Actually, there have been a few healthcare ventures before: Dakota, Sequoia, Xlipstream, Pinch, Gliimpse, Acoustiic, and now Ciitizen. Sometimes I feel that my last 30 years have been a warm-up act for Ciitizen. Two things surprise me most: for one, our industry simply bumps along technology adoption, seldom involving the patient and without a specific point of view (if you don’t know where you want to go, you’ll never get there), and two, just the amount of pushback and discouragement observed from healthcare. Not quite a surprise because the one-third waste we acknowledge in a $3 trillion US health span, we also forget that this waste is someone else’s wages, and they’re not going to simply let $1 trillion of wages evaporate overnight. I’m a very lucky guy. Life has been exceptionally generous to me and my family. I work on this problem because I know how to solve it. That, and I made a deathbed promise to my little sister Tania that I would do everything in my power to help kill cancer in my lifetime. Capisce!?
You’ve looked at this problem from both the “big tech” perspective at Apple and as a startup founder. What does the ecosystem—big tech, providers, startups, patients, government—need to do to move this work forward?

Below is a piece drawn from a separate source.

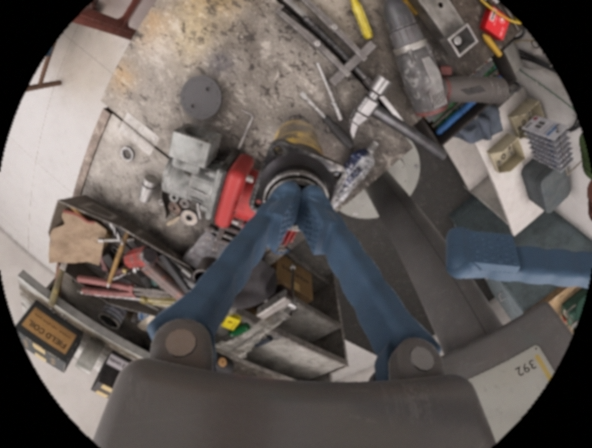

I’ll start with government, which is slowly but thankfully enacting strong regulation allowing patient access to all data used in the treatment of their care. This set includes imaging, all EMR, notes, and genomics, plus financials. This is huge, the wind in our sails. And with large companies firing their consumer-health missiles across the bow of the “USS Healthcare,” our ecosystem has been put on notice that change is coming. You can be part of the steamroller or you can be part of the pavement. Choose. Never in my 30 years have I seen this much momentum behind a revolutionary jump in computational biology. But it’s one that requires in-depth understanding of the Gordian knot which remains as the impedance mismatch between making records portable and making them semantically interoperate—skills missing in the Valley, and nationwide.

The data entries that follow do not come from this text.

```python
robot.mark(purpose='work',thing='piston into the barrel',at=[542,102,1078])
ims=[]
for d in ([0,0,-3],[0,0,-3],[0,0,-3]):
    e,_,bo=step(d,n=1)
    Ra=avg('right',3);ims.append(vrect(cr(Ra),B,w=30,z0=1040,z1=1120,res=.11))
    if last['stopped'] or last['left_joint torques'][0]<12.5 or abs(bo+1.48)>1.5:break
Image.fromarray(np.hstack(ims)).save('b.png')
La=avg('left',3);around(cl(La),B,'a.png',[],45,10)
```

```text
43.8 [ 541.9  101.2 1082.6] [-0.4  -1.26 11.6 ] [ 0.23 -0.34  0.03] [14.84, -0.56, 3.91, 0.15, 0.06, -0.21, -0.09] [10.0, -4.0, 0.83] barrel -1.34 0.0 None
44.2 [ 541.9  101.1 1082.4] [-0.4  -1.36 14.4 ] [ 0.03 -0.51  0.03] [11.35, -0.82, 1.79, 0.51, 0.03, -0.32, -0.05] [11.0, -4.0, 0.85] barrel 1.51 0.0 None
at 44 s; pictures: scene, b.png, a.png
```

What are you most excited about for Rock Health Summit?
Healthcare informatics and consumer-health IT is a small community. I expect to visit with and engage my many colleagues visiting San Francisco.
Sometimes we ask Rock Health Summit speakers to share a fun fact with the audience (spoiler alert!). Quick—what would yours be?
Having been accused of being a “car guy,” I can admit here that my last purchase of an original Mini was car number 88 for me. Busted.